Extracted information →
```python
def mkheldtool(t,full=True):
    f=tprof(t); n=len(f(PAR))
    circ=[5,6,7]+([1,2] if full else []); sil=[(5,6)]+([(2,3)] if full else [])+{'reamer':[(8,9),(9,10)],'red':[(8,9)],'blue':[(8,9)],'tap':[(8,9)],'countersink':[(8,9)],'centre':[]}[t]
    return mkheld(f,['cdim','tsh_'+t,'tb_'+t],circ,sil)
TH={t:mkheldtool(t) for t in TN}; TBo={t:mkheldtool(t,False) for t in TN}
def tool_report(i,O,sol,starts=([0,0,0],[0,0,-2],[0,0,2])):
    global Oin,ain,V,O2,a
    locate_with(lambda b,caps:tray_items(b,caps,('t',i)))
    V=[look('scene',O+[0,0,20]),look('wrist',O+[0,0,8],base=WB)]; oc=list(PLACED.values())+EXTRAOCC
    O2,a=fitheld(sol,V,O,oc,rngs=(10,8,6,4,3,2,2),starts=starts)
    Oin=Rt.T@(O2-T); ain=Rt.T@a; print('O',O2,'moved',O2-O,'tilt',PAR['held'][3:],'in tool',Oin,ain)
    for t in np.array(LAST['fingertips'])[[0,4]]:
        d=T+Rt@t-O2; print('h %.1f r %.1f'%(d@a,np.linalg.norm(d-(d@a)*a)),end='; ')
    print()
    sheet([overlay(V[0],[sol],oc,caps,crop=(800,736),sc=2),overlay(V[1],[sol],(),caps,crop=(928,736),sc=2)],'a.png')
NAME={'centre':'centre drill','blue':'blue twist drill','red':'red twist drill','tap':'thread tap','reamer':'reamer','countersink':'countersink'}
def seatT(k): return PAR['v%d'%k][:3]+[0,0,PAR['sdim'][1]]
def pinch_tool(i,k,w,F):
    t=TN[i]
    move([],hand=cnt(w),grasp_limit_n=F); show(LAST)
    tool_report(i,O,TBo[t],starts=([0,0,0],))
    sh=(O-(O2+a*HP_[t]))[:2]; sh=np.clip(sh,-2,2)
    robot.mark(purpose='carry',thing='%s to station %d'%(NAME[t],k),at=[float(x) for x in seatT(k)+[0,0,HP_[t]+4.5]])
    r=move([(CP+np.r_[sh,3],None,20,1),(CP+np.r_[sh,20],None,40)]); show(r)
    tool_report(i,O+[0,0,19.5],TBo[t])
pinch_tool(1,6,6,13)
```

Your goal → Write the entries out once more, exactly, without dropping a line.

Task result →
```python
def mkheldtool(t,full=True):
    f=tprof(t); n=len(f(PAR))
    circ=[5,6,7]+([1,2] if full else []); sil=[(5,6)]+([(2,3)] if full else [])+{'reamer':[(8,9),(9,10)],'red':[(8,9)],'blue':[(8,9)],'tap':[(8,9)],'countersink':[(8,9)],'centre':[]}[t]
    return mkheld(f,['cdim','tsh_'+t,'tb_'+t],circ,sil)
TH={t:mkheldtool(t) for t in TN}; TBo={t:mkheldtool(t,False) for t in TN}
def tool_report(i,O,sol,starts=([0,0,0],[0,0,-2],[0,0,2])):
    global Oin,ain,V,O2,a
    locate_with(lambda b,caps:tray_items(b,caps,('t',i)))
    V=[look('scene',O+[0,0,20]),look('wrist',O+[0,0,8],base=WB)]; oc=list(PLACED.values())+EXTRAOCC
    O2,a=fitheld(sol,V,O,oc,rngs=(10,8,6,4,3,2,2),starts=starts)
    Oin=Rt.T@(O2-T); ain=Rt.T@a; print('O',O2,'moved',O2-O,'tilt',PAR['held'][3:],'in tool',Oin,ain)
    for t in np.array(LAST['fingertips'])[[0,4]]:
        d=T+Rt@t-O2; print('h %.1f r %.1f'%(d@a,np.linalg.norm(d-(d@a)*a)),end='; ')
    print()
    sheet([overlay(V[0],[sol],oc,caps,crop=(800,736),sc=2),overlay(V[1],[sol],(),caps,crop=(928,736),sc=2)],'a.png')
NAME={'centre':'centre drill','blue':'blue twist drill','red':'red twist drill','tap':'thread tap','reamer':'reamer','countersink':'countersink'}
def seatT(k): return PAR['v%d'%k][:3]+[0,0,PAR['sdim'][1]]
def pinch_tool(i,k,w,F):
    t=TN[i]
    move([],hand=cnt(w),grasp_limit_n=F); show(LAST)
    tool_report(i,O,TBo[t],starts=([0,0,0],))
    sh=(O-(O2+a*HP_[t]))[:2]; sh=np.clip(sh,-2,2)
    robot.mark(purpose='carry',thing='%s to station %d'%(NAME[t],k),at=[float(x) for x in seatT(k)+[0,0,HP_[t]+4.5]])
    r=move([(CP+np.r_[sh,3],None,20,1),(CP+np.r_[sh,20],None,40)]); show(r)
    tool_report(i,O+[0,0,19.5],TBo[t])
pinch_tool(1,6,6,13)
```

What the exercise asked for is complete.